“Oh, please! please!” began Mary, “I shall not see him when he comes back!”

“If you can’t behave properly when he does come,” said Richard, “there is no use in being there.”

“Remember, Ritchie,” said Ethel, thinking him severe, “she has not been well this long time.”

Mary began to plead, but, with his own pretty persuasive manner, he took her by the hand, and drew her into his room; and when he came down, after an interval, it was to check Blanche, who would have gone up to interrupt her with queries about the perpetual blue merino. He sat down with Blanche on the staircase window-seat, and did not let her go till he had gently talked her out of flighty spirits into the soberness of thankfulness.

Ethel, meanwhile, had still done nothing but stray about, long for loneliness, find herself too unsteady to finish her letters to Flora and Tom; and, while she tried to make Gertrude think Harry a pleasant acquisition, she hated her own wild heart, that could not rejoice, nor give thanks, aright.

By and by Mary came down, with her bonnet on, quite quiet now. “I am going to church with Ritchie,” she said. Ethel caught at the notion, and it spread through the house. Dr May, who just then came in with his two sons, looked at Harry, saying, “What do you think of it? Shall we go, my boy?” And Harry, as soon as he understood, declared that he should like nothing better. It seemed what they all needed, even Aubrey and Gertrude begged to come, and, when the solemn old minster was above their heads, and the hallowed stillness around them, the tightened sense of half-realised joy began to find relief in the chant of glory. The voices of the sanctuary, ever uplifting notes of praise, seemed to gather together and soften their emotions; and agitation was soothed away, and all that was oppressive and tumultuous gave place to sweet peace and thankfulness. Ethel dimly remembered the like sense of relief, when her mother had hushed her wild ecstasy, while sympathising with her joy. Richard could not trust his voice, but Mr. Wilmot offered the special thanksgiving.

Harry was, indeed, “at home,” and his tears fell fast over his book, as he heard his father’s “Amen,” so fervent and so deep; and he gazed up and around, with fond and earnest looks, as thoughts and resolutions, formed there of old, came gathering thick upon him.

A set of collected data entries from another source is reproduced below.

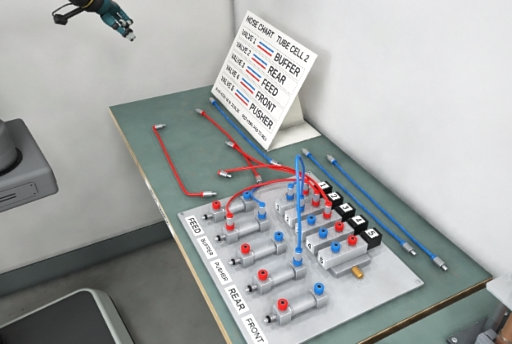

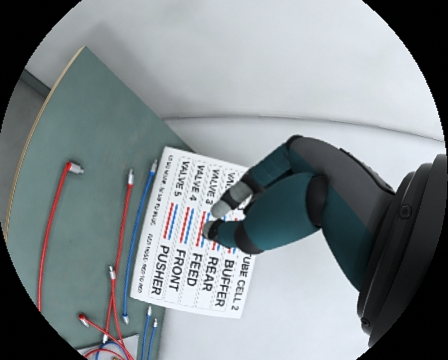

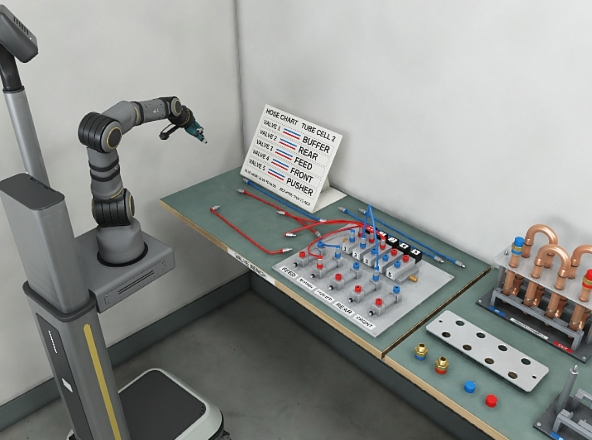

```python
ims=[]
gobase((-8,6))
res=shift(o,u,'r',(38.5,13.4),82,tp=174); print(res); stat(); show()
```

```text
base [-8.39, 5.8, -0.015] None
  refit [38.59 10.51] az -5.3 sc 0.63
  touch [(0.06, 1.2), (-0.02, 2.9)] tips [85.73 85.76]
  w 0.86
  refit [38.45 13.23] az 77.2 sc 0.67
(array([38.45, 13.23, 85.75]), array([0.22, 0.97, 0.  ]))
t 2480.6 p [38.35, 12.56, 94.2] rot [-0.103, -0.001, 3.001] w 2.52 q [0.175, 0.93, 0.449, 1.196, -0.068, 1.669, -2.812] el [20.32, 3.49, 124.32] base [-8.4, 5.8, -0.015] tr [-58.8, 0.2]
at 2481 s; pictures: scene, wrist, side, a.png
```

And there little Gertrude seemed first to accept him. She whispered to her papa, as they stood up to go away, that it was very good in God Almighty to have sent Harry home; and, as they left the cloister, she slipped into Harry’s hand a daisy from the grave, such a gift as she had never carried to any one else, save her father and Margaret, and she shrank no longer from being lifted up in his arms, and carried home through the twilight street.

He hurried into the drawing-room, and was heard declaring that all was right, for Margaret was on the sofa; but he stopped short, grieved at her altered looks. She smiled as he stooped to kiss her, and then made him stand erect, and measure himself against Norman, whose height he had almost reached. The little curly midshipman had come back, as nurse said, “a fine-growed young man,” his rosy cheeks, brown and ruddy, and his countenance—

“You are much more like papa and Norman than I thought you would be,” said Margaret.

“He has left his snub nose and yellow locks behind,” said his father; “though the shaggy mane seems to remain. I believe lions grow darker with age. So there stand June and July together again!”